Other comparisons can be equally odious, so woefully wrongheaded they cause jaws to drop in amazement. Here are some families of metaphors that do nothing to communicate wine's elusive beauty:

"Chardonnay is the semi-colon of wines, often used and often used improperly. ..."

Grammar as a wine metaphor - it's about as exciting as drinking in an English textbook. We'd hate to think what comparisons either dangling participles or colons would prompt.

"A rose as regal as a pair of Manolo Blahnik shoes ..."

Fashion don'ts are as bad as wine don'ts. "Wine should not taste like shoes to begin with," a friend said recently. The same goes for fashion analogies of any sort. Image what kind of wine would conjure comparisons with high waters and pocket protectors. Then again, don't.

"This reminds me of Band Aids ..."

That comment was actually made during the judging of a wine competition. You better believe that particular wine went home empty-handed. Who wants to drink something medicinal in the first place, much less something that conveys the unmistakable odor that the plastic and adhesive in bandages conveys?
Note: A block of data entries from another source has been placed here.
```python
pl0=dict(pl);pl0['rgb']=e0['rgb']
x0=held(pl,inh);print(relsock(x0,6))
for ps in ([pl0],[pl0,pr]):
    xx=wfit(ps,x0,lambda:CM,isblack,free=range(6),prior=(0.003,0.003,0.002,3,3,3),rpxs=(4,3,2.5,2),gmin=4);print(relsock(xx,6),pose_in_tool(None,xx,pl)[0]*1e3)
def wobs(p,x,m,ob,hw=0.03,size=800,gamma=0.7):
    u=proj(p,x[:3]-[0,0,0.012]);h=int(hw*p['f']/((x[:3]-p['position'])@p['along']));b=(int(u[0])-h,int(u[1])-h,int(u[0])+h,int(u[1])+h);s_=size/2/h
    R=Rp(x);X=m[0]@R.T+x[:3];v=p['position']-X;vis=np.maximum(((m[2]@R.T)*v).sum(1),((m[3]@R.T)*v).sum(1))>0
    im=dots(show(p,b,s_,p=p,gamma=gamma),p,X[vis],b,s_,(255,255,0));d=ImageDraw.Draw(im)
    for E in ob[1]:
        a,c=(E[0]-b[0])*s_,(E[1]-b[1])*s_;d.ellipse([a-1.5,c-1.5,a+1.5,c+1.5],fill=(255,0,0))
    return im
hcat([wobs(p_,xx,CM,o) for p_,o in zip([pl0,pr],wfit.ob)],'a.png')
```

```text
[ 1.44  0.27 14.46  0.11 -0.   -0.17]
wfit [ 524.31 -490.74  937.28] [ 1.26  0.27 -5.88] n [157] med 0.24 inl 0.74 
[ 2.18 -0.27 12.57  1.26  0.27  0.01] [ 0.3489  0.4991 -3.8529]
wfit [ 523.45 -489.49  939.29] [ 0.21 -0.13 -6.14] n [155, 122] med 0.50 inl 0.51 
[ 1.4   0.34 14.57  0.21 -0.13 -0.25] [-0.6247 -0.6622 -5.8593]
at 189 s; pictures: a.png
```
"It tastes like a kitty litter box ..."

When I tasted my first sauvignon blanc, I thought something was wrong with the glass. I was told that the smell, which reminded me of my cat after he drank too much water, was highly desirable. It wasn't, apparently, as new trellising techniques have changed the character of sauvignon blanc considerably for the better.

So why do we do this? MacNeil offers an answer using an analogy non-exercisers would hate: "A complex wine almost defies you to describe it. Yet just as the pain of a sore muscle feels good after exercise, the frustratingly undefinable nature of a complex wine heightens its gratification." And gratification is why we drink wine, isn't it?